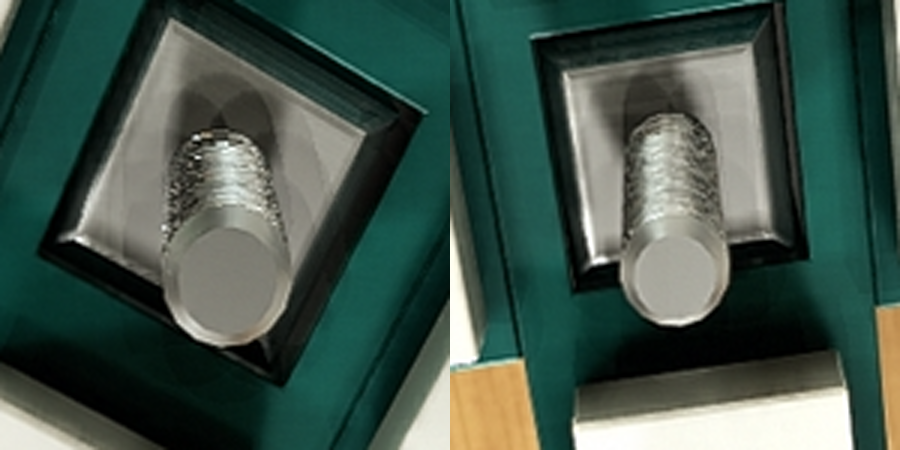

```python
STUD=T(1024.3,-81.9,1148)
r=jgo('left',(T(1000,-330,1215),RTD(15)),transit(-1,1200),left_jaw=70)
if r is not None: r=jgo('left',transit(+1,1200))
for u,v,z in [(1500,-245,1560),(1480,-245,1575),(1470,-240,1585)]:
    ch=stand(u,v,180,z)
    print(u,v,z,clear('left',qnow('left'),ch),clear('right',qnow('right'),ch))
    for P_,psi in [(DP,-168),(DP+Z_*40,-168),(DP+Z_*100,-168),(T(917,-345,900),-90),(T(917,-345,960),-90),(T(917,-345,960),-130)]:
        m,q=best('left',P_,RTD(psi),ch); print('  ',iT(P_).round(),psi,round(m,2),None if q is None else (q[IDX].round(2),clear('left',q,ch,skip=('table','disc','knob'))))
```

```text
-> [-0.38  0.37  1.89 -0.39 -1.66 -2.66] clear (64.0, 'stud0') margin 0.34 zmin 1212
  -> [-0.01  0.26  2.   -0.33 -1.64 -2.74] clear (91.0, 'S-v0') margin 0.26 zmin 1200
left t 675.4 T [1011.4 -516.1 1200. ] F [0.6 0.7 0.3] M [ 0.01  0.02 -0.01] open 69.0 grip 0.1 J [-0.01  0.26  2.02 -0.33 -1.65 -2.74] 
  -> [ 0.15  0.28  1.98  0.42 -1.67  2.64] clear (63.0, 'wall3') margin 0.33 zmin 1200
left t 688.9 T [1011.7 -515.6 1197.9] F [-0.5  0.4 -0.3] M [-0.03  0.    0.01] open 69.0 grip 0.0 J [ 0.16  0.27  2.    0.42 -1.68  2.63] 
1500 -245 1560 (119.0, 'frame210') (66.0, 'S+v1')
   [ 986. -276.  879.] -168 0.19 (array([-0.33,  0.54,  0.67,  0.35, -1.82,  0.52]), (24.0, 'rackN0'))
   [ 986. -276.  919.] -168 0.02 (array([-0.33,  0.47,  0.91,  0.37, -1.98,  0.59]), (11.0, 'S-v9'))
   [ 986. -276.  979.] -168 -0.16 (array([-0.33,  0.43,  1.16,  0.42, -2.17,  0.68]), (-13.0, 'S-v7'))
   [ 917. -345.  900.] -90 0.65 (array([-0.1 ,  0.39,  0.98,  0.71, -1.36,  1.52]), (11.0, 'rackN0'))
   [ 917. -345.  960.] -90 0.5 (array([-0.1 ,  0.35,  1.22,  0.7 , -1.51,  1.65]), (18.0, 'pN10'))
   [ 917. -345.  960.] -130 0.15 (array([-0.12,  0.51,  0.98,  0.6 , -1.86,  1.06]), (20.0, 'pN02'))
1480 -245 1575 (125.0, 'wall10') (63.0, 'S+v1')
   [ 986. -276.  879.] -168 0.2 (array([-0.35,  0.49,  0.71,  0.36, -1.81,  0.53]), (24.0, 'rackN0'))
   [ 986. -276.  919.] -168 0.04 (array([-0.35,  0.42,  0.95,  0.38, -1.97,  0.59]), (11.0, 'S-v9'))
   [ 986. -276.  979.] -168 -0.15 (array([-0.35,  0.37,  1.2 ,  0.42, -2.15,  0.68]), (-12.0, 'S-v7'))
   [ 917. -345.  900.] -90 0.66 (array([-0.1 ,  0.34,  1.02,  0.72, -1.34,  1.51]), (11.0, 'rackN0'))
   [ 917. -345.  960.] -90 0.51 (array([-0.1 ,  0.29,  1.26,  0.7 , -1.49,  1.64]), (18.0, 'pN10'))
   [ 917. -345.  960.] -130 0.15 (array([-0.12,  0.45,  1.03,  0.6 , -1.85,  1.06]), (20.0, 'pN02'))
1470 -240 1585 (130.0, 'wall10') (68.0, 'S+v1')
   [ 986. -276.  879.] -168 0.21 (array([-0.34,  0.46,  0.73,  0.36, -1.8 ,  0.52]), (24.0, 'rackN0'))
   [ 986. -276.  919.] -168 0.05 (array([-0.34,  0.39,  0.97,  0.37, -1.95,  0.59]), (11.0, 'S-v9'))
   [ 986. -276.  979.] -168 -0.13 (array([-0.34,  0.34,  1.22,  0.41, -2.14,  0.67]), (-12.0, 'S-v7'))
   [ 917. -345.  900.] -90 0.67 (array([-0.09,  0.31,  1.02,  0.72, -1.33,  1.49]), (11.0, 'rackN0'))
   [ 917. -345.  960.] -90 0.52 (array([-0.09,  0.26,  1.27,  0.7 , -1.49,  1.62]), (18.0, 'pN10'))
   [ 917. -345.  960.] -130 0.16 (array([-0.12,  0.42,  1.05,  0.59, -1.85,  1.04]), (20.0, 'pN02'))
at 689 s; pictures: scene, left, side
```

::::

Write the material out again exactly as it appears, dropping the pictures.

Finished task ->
```python
STUD=T(1024.3,-81.9,1148)
r=jgo('left',(T(1000,-330,1215),RTD(15)),transit(-1,1200),left_jaw=70)
if r is not None: r=jgo('left',transit(+1,1200))
for u,v,z in [(1500,-245,1560),(1480,-245,1575),(1470,-240,1585)]:
    ch=stand(u,v,180,z)
    print(u,v,z,clear('left',qnow('left'),ch),clear('right',qnow('right'),ch))
    for P_,psi in [(DP,-168),(DP+Z_*40,-168),(DP+Z_*100,-168),(T(917,-345,900),-90),(T(917,-345,960),-90),(T(917,-345,960),-130)]:
        m,q=best('left',P_,RTD(psi),ch); print('  ',iT(P_).round(),psi,round(m,2),None if q is None else (q[IDX].round(2),clear('left',q,ch,skip=('table','disc','knob'))))
```

```text
-> [-0.38  0.37  1.89 -0.39 -1.66 -2.66] clear (64.0, 'stud0') margin 0.34 zmin 1212
  -> [-0.01  0.26  2.   -0.33 -1.64 -2.74] clear (91.0, 'S-v0') margin 0.26 zmin 1200
left t 675.4 T [1011.4 -516.1 1200. ] F [0.6 0.7 0.3] M [ 0.01  0.02 -0.01] open 69.0 grip 0.1 J [-0.01  0.26  2.02 -0.33 -1.65 -2.74] 
  -> [ 0.15  0.28  1.98  0.42 -1.67  2.64] clear (63.0, 'wall3') margin 0.33 zmin 1200
left t 688.9 T [1011.7 -515.6 1197.9] F [-0.5  0.4 -0.3] M [-0.03  0.    0.01] open 69.0 grip 0.0 J [ 0.16  0.27  2.    0.42 -1.68  2.63] 
1500 -245 1560 (119.0, 'frame210') (66.0, 'S+v1')
   [ 986. -276.  879.] -168 0.19 (array([-0.33,  0.54,  0.67,  0.35, -1.82,  0.52]), (24.0, 'rackN0'))
   [ 986. -276.  919.] -168 0.02 (array([-0.33,  0.47,  0.91,  0.37, -1.98,  0.59]), (11.0, 'S-v9'))
   [ 986. -276.  979.] -168 -0.16 (array([-0.33,  0.43,  1.16,  0.42, -2.17,  0.68]), (-13.0, 'S-v7'))
   [ 917. -345.  900.] -90 0.65 (array([-0.1 ,  0.39,  0.98,  0.71, -1.36,  1.52]), (11.0, 'rackN0'))
   [ 917. -345.  960.] -90 0.5 (array([-0.1 ,  0.35,  1.22,  0.7 , -1.51,  1.65]), (18.0, 'pN10'))
   [ 917. -345.  960.] -130 0.15 (array([-0.12,  0.51,  0.98,  0.6 , -1.86,  1.06]), (20.0, 'pN02'))
1480 -245 1575 (125.0, 'wall10') (63.0, 'S+v1')
   [ 986. -276.  879.] -168 0.2 (array([-0.35,  0.49,  0.71,  0.36, -1.81,  0.53]), (24.0, 'rackN0'))
   [ 986. -276.  919.] -168 0.04 (array([-0.35,  0.42,  0.95,  0.38, -1.97,  0.59]), (11.0, 'S-v9'))
   [ 986. -276.  979.] -168 -0.15 (array([-0.35,  0.37,  1.2 ,  0.42, -2.15,  0.68]), (-12.0, 'S-v7'))
   [ 917. -345.  900.] -90 0.66 (array([-0.1 ,  0.34,  1.02,  0.72, -1.34,  1.51]), (11.0, 'rackN0'))
   [ 917. -345.  960.] -90 0.51 (array([-0.1 ,  0.29,  1.26,  0.7 , -1.49,  1.64]), (18.0, 'pN10'))
   [ 917. -345.  960.] -130 0.15 (array([-0.12,  0.45,  1.03,  0.6 , -1.85,  1.06]), (20.0, 'pN02'))
1470 -240 1585 (130.0, 'wall10') (68.0, 'S+v1')
   [ 986. -276.  879.] -168 0.21 (array([-0.34,  0.46,  0.73,  0.36, -1.8 ,  0.52]), (24.0, 'rackN0'))
   [ 986. -276.  919.] -168 0.05 (array([-0.34,  0.39,  0.97,  0.37, -1.95,  0.59]), (11.0, 'S-v9'))
   [ 986. -276.  979.] -168 -0.13 (array([-0.34,  0.34,  1.22,  0.41, -2.14,  0.67]), (-12.0, 'S-v7'))
   [ 917. -345.  900.] -90 0.67 (array([-0.09,  0.31,  1.02,  0.72, -1.33,  1.49]), (11.0, 'rackN0'))
   [ 917. -345.  960.] -90 0.52 (array([-0.09,  0.26,  1.27,  0.7 , -1.49,  1.62]), (18.0, 'pN10'))
   [ 917. -345.  960.] -130 0.16 (array([-0.12,  0.42,  1.05,  0.59, -1.85,  1.04]), (20.0, 'pN02'))
at 689 s; pictures: scene, left, side
```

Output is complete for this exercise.